Secondo quest'ultima tesi, nei charter party i termini per la messa a disposizione della nave sarebbero di carattere essenziale per il noleggiatore (17); il che renderebbe applicabile il disposto dell'art. 1457 cod. civ. (18). Secondo questa tesi, se nel charter party non vi fosse la clausola del cancello, in mancanza di presentazione della nave entro il termine pattuito il contratto sarebbe risolto di diritto a meno che il noleggiatore, entro tre giorni, non dichiarasse di voler comunque esigere l'adempimento dell'obbligazione. Dato peraltro che il codice civile nulla ulteriormente prevede nell'ipotesi in cui il contratto sia mantenuto in vita da questa dichiarazione, nell'ipotesi di ulteriore ritardo nella consegna della nave verrebbero ad applicarsi gli usuali principi contrattuali, che mal si conciliano con le esigenze di speditezza e certezza dei traffici marittimi (19). La clausola del cancello permetterebbe dunque alle parti di superare l'inadeguatezza ai traffici marittimi delle disposizioni di diritto comune, prevedendo appunto che la risoluzione contrattuale possa essere dichiarata dal noleggiatore nel periodo in cui sussiste l'inadempimento - imputabile o meno - del noleggiante (20).

Altra e più esatta dottrina (21) configura invece la cancel clause come una vera e propria clausola risolutiva espressa, sulla base della quale il noleggiatore, in presenza di un inadempimento all'obbligazione di consegna della nave, può dichiarare la risoluzione del contratto. Secondo tale dottrina, che nonostante sia stata sottoposta nel corso del tempo a svariate critiche appare a tutt'oggi quella più convincente (22), la clausola del cancello ha tutte le caratteristiche per essere considerata una valida clausola risolutiva espressa ai sensi dell'art. 1456 c.c., in quanto: a) è applicabile nel caso in cui uno dei contraenti non adempia all'obbligazione secondo le modalità stabilite; b) deve essere espressamente prevista dalle parti nel contratto; c) viene attivata mediante dichiarazione  recettizia; d) è rinunziabile dalla parte in cui favore è disposta; e) non può essere invocata dalla parte inadempiente (23); f) prescinde dalla gravità dell'inadempimento (24).

A fronte di questi innegabili elementi, è stato obbiettato che sussistono comunque notevoli differenze fra la clausola del cancello e la tipica clausola risolutiva espressa prevista dall'art. 1456 cod. civ., in quanto quest'ultima è invocabile solo quando l'inadempimento sia imputabile al debitore, e al creditore non è posto alcun termine per la dichiarazione della risoluzione contrattuale. Quale conseguenza della imputabilità dell'inadempimento, il debitore è comunque responsabile per i danni dolosamente o colposamente provocati, indipendentemente dal grado di colpa (25).
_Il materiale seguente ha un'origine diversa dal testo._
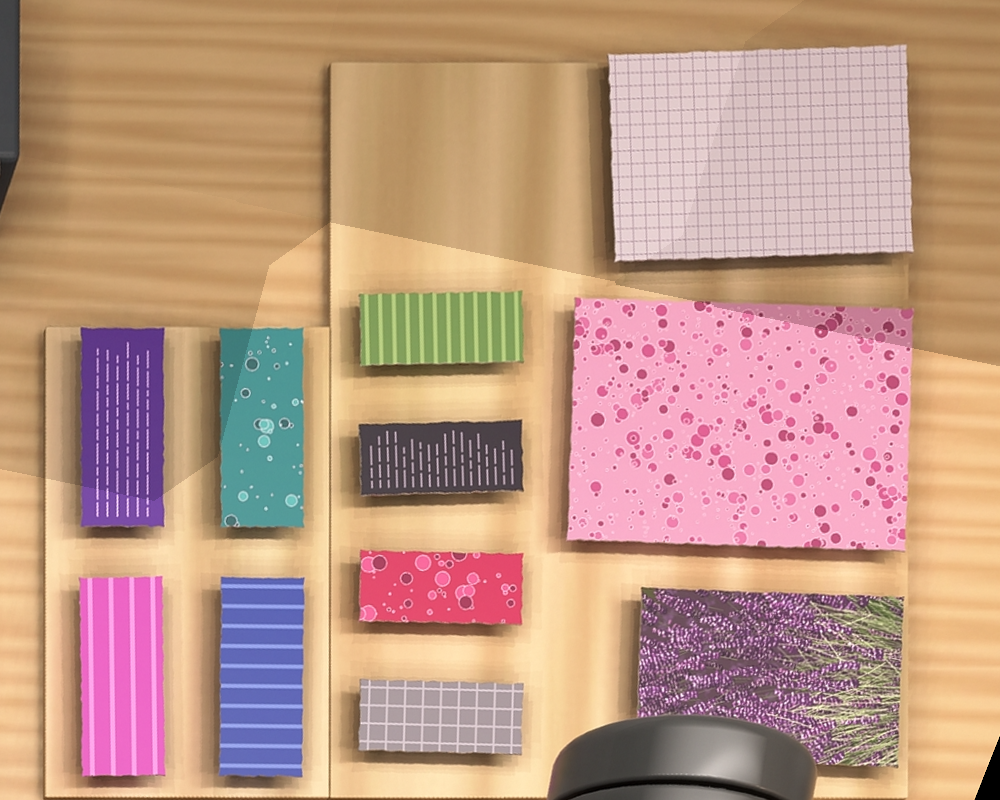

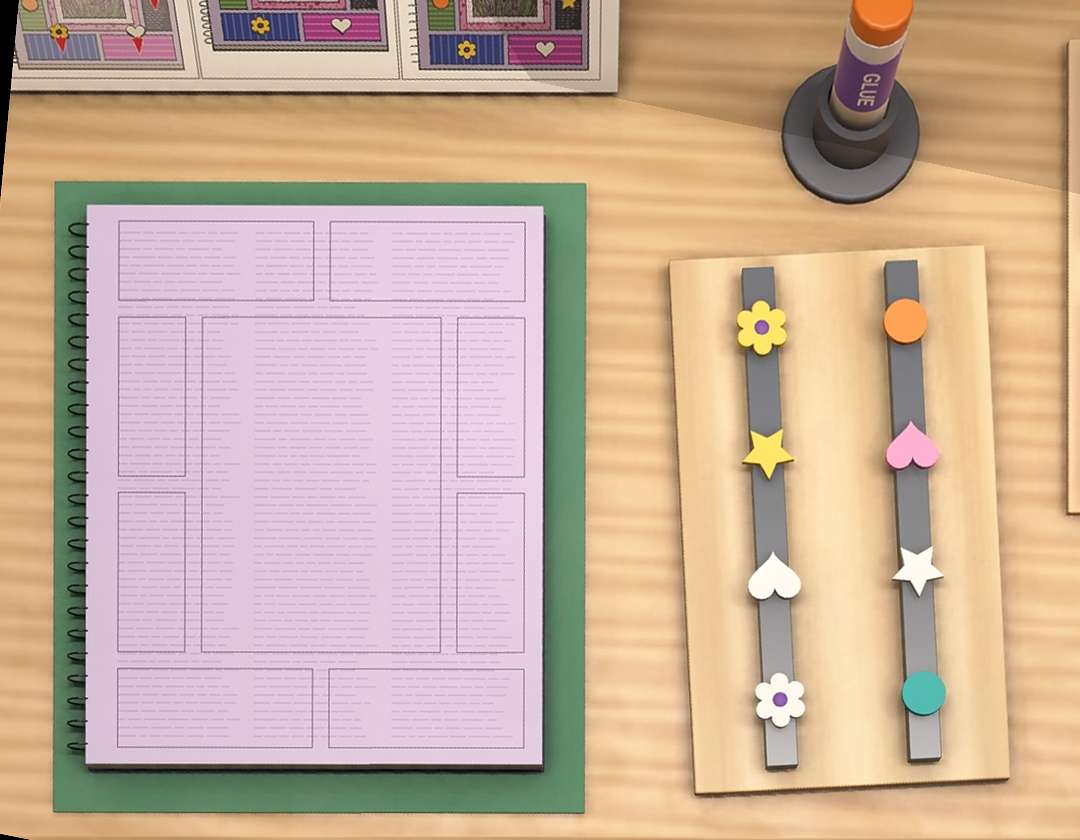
Si tratta di critiche  peraltro superabili. La tesi secondo cui la clausola del cancello non rientrerebbe nell'ambito dell'art. 1456 cod. civ. in quanto per essa sarebbe irrilevante la imputabilità dell'inadempimento, pur se piuttosto diffusa (26), è stata da tempo contrastata con l'esatta osservazione che l'operatività della clausola del cancello anche in ipotesi di  non imputabilità dell'inadempimento non esclude che, per i casi in cui l'inadempimento sia imputabile, essa abbia natura di clausola risolutiva espressa (27).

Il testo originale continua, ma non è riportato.